2D face recognition is an extensively studied, but still evolving subject of research. Various strategies including statistical approaches, hidden Markov models, neural networks, template based and feature based matching have been proposed. Here we briefly present our implementation which is based on past research and achieves state-of-the-art recognition performance on considerably low resolution input facial images.
Our approach can be divided into three independent phases: Facial landmarks library construction (offline), Building of facial descriptor (once per novel image) and Facial descriptors matching.
Facial landmarks library construction
A set of training images is marked by hand. Coordinates of important facial landmarks (such as lips’ corners, nose tip, etc.) are stored in a database for further processing.
Using information about landmarks position it is easy to geometrically transform and align training images.
Illumination correction is applied to transformed images in order to get rid of shadows and glares and normalize overall exposure.
Gabor jets are then extracted from normalized images in every landmark location.
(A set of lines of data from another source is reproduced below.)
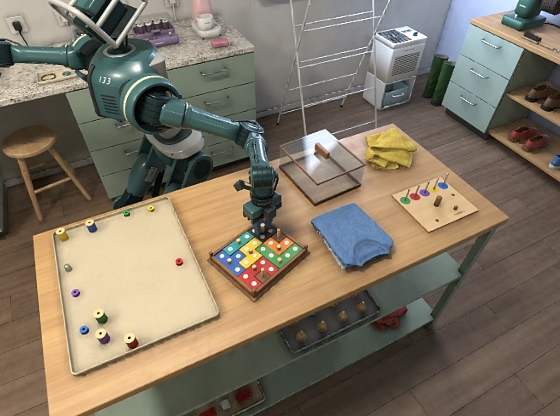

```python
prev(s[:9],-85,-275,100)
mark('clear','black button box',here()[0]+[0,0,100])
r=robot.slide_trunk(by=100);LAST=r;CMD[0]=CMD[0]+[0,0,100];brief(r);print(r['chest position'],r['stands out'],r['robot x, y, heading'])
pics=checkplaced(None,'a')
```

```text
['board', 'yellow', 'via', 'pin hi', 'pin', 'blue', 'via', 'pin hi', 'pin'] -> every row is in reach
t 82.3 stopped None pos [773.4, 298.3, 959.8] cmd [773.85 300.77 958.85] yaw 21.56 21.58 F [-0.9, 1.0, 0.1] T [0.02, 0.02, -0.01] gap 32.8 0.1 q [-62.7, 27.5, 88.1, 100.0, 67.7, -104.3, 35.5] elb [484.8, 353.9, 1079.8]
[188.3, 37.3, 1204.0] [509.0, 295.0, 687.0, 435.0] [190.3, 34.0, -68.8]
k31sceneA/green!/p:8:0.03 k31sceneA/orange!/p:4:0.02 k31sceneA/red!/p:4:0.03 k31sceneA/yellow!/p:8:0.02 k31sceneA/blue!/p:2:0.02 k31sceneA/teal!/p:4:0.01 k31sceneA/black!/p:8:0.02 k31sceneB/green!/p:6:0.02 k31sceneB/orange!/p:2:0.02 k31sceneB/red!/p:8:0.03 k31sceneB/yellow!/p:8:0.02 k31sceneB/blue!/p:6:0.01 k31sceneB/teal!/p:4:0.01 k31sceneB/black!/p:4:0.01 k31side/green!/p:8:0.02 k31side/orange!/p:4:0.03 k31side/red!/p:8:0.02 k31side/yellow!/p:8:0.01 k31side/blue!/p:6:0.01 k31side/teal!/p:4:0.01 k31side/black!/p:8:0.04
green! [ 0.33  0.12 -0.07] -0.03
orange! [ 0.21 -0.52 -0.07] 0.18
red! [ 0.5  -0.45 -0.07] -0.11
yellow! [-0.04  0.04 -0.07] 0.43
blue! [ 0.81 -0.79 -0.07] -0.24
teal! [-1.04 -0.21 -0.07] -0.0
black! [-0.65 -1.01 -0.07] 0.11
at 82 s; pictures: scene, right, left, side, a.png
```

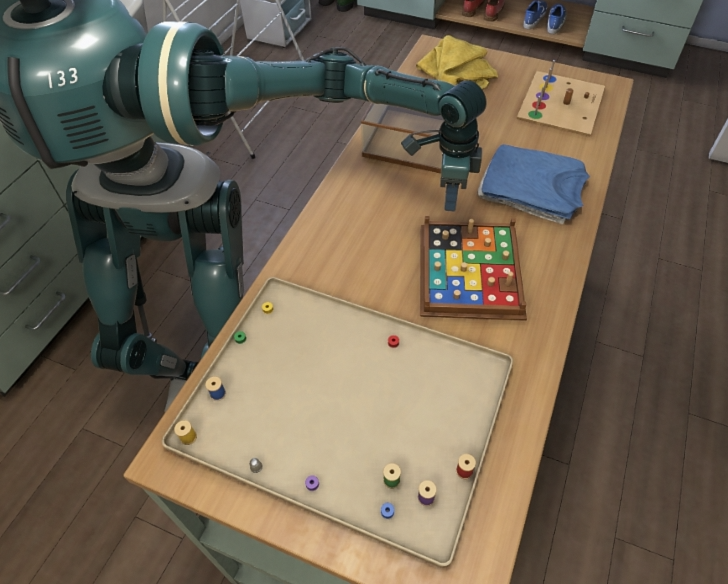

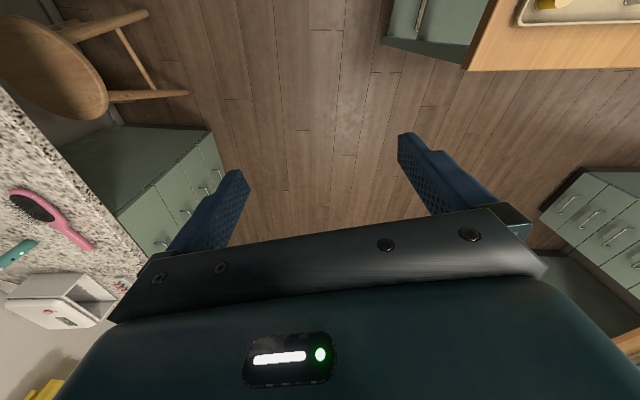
Extracted jets are stored in facial landmarks library for further using during novel images processing.
Building of facial descriptor
Having received a novel facial image we first try to locate approximate eyes position using our hybrid method of Viola-Jones and Bayesian classifier. The purpose why eyes coordinates are required is twofold: they are used to geometrically wrap and align input image and also to get initial estimate of coordinates of other facial landmarks.
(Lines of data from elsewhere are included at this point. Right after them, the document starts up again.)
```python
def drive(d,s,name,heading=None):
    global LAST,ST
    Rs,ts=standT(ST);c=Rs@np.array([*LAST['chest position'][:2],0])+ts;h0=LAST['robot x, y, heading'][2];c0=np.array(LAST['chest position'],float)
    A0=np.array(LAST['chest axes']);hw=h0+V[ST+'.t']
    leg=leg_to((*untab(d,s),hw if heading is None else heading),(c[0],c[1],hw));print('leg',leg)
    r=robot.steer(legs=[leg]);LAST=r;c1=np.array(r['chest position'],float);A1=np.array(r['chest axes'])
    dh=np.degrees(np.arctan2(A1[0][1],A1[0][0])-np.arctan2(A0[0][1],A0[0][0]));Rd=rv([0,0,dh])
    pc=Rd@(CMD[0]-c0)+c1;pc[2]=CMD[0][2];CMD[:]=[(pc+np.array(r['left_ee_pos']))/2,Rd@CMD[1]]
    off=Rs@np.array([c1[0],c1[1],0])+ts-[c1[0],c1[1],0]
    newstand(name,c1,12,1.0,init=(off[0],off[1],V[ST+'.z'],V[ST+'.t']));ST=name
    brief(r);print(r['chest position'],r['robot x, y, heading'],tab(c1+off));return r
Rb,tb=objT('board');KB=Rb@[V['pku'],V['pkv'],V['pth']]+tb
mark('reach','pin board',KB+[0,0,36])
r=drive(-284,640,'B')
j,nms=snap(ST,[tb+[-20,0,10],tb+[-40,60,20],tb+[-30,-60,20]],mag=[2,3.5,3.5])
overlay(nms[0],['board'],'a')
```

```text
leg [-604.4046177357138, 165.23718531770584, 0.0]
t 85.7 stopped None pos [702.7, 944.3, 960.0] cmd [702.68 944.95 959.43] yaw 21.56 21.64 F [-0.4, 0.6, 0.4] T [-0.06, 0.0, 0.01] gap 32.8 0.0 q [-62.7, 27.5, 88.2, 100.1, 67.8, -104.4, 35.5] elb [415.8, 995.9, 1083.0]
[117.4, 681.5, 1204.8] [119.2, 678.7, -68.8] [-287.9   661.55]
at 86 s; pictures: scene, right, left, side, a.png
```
Illumination correction and background clipping is then performed.
Starting from approximate eyes position and using samples from facial landmarks library we iteratively find precise locations of all facial landmarks on novel face.
Found landmarks positions are then used to extract Gabor jets and construct informative facial descriptor. Original input image is not required any more after this step.
Facial descriptors matching
The last and the simplest step is matching two facial descriptors which yields a similarity measure between two faces – a real number between 0 (nothing in common) and 1 (complete match). A threshold found by experiment is used to make decision whether the faces belong to the same or different persons.
Descriptors matching is several orders of magnitude faster than descriptor building which makes it possible to match new face against a database of known persons in moderate time.
Some technical details
Working face size: 45×45 px
Descriptor building time: 300ms on P4 1300 MHz (single core).
Descriptors matching: 2ms on P4 1300 MHz (single core).
Recognition rate: Feret fa/fb: 88%, Yale Faces: 86%, Faces in wild: 73%. Both false positives and false negatives considered.